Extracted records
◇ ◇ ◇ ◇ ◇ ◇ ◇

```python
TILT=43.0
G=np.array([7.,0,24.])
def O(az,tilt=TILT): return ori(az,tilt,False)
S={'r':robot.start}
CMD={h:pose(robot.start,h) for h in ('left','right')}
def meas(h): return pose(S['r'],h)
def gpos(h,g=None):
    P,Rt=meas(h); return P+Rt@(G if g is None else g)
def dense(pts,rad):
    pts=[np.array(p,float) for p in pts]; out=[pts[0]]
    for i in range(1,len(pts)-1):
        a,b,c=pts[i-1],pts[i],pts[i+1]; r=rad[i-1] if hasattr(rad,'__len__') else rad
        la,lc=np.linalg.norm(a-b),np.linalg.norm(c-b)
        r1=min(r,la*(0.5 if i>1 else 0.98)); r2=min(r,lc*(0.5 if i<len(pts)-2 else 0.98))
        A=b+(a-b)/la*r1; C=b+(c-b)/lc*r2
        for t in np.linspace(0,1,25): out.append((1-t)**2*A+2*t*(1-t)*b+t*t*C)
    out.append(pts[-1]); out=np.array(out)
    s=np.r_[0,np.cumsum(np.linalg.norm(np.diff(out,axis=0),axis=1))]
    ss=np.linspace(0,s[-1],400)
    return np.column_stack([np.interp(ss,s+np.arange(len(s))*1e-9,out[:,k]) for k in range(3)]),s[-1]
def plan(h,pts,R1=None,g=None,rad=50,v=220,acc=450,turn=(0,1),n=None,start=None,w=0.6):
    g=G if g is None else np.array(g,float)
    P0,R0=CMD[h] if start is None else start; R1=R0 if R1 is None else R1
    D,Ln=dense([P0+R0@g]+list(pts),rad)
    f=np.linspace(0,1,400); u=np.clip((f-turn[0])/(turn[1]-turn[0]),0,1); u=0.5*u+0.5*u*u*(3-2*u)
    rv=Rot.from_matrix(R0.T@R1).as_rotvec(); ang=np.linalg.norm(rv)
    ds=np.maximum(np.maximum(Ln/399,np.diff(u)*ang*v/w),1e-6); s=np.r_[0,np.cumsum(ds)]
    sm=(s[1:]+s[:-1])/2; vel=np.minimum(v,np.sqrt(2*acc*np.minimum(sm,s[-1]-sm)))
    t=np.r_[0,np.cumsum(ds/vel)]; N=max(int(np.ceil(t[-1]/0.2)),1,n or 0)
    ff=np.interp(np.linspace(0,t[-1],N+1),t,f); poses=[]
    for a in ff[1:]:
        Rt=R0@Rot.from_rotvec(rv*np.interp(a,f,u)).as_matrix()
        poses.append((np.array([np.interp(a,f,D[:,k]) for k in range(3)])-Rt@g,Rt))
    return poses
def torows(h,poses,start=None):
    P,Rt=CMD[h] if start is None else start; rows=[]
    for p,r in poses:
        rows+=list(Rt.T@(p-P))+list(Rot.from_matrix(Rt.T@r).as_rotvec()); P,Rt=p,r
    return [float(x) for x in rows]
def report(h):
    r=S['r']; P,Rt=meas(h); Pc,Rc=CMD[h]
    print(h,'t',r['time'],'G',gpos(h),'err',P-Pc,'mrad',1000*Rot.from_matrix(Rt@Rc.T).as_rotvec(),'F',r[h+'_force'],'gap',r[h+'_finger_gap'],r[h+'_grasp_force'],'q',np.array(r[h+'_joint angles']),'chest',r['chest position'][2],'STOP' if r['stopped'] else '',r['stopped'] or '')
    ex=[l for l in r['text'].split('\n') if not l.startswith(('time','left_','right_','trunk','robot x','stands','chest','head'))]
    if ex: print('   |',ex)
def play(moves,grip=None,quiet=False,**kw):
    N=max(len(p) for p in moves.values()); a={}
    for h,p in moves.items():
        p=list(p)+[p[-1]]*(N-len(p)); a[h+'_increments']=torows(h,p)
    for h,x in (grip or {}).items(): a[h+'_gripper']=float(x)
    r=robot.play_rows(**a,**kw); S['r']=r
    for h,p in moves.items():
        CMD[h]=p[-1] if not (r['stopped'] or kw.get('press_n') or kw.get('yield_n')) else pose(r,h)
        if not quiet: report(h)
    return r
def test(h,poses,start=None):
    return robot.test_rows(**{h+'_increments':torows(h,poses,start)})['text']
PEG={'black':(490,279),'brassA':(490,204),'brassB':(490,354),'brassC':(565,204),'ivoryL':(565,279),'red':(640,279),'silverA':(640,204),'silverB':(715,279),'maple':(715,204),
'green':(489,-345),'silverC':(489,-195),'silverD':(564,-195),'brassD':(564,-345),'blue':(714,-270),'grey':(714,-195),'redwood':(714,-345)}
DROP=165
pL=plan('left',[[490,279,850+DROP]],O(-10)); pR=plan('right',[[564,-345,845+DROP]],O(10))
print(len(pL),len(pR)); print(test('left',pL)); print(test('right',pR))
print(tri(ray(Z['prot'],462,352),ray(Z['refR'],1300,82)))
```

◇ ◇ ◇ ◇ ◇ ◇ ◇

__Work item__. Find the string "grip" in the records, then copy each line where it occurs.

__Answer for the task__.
def play(moves,grip=None,quiet=False,**kw):
    for h,x in (grip or {}).items(): a[h+'_gripper']=float(x)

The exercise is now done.